Allie leaned over Angus's shoulder and adjusted a bright orange flower in the centerpiece she'd made. It was a hollowed-out pumpkin, jammed with Oasis and a combination of strawflowers, spindle, snowberries, and Chinese lanterns. In another minute the Brussels sprouts would be done; the salad and the stuffing were already on the table. "Jamie," she called, "dinner."
He walked listlessly to the table and slid into the chair beside Angus. "So what do you think? Do they give you turkey on Thanksgiving when you're in jail?"
"Ye ken, I believe that they do. Seems I remember--"
"Stop," Allie said. "This is not polite dinner conversation."
"Then again," Jamie added, "I'm not polite company."

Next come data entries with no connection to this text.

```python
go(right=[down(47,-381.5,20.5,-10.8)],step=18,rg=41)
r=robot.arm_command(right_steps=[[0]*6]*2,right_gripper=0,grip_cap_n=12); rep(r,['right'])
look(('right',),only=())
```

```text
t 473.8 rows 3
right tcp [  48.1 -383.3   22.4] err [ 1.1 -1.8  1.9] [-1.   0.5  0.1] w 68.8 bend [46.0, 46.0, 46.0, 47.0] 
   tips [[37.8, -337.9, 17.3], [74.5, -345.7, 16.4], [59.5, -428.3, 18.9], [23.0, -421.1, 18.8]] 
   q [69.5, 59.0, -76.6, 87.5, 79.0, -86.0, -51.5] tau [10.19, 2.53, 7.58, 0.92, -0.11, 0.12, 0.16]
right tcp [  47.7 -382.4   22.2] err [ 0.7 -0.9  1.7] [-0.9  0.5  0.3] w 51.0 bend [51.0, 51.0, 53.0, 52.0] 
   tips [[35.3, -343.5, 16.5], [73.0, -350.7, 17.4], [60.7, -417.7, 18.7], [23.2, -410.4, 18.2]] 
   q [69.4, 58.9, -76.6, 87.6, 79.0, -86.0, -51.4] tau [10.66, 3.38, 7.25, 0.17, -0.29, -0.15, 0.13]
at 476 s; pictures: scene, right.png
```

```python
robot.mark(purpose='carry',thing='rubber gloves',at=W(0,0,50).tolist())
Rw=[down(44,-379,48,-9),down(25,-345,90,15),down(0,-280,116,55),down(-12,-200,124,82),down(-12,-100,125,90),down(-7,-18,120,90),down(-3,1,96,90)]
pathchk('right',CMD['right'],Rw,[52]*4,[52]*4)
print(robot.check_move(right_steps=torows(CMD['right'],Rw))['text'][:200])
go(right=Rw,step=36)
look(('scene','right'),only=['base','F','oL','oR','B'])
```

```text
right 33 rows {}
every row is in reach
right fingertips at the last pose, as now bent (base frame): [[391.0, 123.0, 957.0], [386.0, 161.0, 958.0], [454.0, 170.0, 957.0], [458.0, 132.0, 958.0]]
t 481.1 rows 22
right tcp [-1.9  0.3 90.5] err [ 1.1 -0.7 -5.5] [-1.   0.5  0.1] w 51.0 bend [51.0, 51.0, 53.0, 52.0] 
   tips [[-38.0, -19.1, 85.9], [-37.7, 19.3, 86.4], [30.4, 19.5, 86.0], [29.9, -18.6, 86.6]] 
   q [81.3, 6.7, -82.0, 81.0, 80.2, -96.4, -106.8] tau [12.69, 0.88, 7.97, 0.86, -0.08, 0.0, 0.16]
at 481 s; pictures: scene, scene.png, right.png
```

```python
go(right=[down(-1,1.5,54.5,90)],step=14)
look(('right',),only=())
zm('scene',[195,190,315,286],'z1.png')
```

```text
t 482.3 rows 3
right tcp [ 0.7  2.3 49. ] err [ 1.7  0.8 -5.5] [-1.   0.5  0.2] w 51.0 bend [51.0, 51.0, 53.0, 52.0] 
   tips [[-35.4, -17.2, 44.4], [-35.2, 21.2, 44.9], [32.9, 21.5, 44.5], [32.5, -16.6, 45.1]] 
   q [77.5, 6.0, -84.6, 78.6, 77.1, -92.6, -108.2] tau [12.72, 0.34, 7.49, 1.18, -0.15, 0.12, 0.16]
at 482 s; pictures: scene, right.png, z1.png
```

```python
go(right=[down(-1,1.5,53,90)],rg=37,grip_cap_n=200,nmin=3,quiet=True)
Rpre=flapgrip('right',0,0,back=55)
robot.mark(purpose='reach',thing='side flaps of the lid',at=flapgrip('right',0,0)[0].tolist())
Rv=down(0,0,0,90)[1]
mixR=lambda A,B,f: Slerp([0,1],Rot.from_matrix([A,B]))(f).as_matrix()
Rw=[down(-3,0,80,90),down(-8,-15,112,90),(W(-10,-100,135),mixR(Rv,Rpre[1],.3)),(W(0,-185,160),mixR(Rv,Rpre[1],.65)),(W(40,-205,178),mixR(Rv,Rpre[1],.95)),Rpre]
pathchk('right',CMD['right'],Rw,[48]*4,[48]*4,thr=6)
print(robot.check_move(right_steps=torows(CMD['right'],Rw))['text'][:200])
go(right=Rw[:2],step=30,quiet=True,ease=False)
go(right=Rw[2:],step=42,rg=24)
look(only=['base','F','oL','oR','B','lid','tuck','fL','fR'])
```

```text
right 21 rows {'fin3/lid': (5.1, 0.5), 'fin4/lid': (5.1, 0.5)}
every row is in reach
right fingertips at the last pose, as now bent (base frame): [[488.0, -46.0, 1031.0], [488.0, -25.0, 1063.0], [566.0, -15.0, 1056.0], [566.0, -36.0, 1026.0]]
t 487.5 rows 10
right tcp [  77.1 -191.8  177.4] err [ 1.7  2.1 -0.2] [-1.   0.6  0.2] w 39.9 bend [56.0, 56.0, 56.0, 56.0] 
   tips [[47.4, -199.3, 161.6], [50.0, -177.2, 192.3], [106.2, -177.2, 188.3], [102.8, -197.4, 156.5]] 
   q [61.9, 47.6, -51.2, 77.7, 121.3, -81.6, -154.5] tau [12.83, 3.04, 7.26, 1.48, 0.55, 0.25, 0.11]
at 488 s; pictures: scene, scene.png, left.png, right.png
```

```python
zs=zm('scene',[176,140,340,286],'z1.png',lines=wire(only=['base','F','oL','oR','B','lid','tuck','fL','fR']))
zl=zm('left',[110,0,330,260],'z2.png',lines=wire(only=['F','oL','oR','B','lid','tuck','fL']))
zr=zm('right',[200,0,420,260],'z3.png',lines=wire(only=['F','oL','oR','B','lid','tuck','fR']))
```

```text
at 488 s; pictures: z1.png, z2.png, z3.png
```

Ellen reached across the table and plopped a spoonful of yams onto Jamie's plate. "Eat."
Allie walked around the perimeter of the table, pouring white wine into everyone's glass. When she passed Angus, he grabbed at her sweater. "And what about me?"
"You have grape juice. You can't have any alcohol with your
heart medication."
"I would ha' rather skipped the pills," he muttered.
She set the decanter down next to the turkey and raised her glass. "Well," she said, smiling around the table. "On behalf of Cam, we're very glad you all could come here this year for another Thanksgiving. And for those of us who--who could not be with us this year, our thoughts are with you." She turned to Jamie. "I thought you might like to carve."
Jamie took the sterling utensils Allie offered. He could hear the gravy bubbling on the stove in the kitchen, the chatter at the table, and the drone of the sports announcers on the television. He glanced down at the turkey, already skinned by Allie for nutritional purposes, its pale white breast beneath his outstretched hand. He dropped the fork and touched his fingers to the curve, thinking of Maggie's skin, Maggie's throat. Then he dropped the knife and bolted up the stairs.
Allie found him sitting on the edge of the bathtub. He felt her take a seat beside him. She reached for his hand and pressed something greasy and slippery into it. He looked down to see the wishbone. "Ellen carved," she said. "But I thought you might appreciate this."
He smiled, feeling better than he had all day. She was something, this little cousin-by-marriage. "Maggie liked the wishbone, but we used to decide together on the wish. She said we both had to wish for the same thing, so that no matter who won, it would be guaranteed to come true."
"Should I guess?" Allie asked. "World peace? Winning the lottery?"
"We used to wish for kids," Jamie said, glancing up at her. "So I guess neither of us won." He traced the shape of the wishbone with his finger. "How come Cam doesn't take Thanksgiving off?"
"It's that or Christmas."
"He could take both days and dock his pay."
"But who'd watch the town?" Allie grinned. "It's like being married to a doctor. When someone's having a baby, it isn't going to wait for Thanksgiving to be over. Same for robberies and car accidents and the rest."
"All the same, he ought to be watching you."
Allie turned a shade of pink. She took the wishbone from Jamie. "Name your poison," she said, gripping her fist around one tine.
Jamie thought for a moment. Then he wrapped his hand around the other fork of the wishbone, flexing it slightly to gauge the tension. "Let's hope that the people we're crazy about come back to us," he said. "Soon."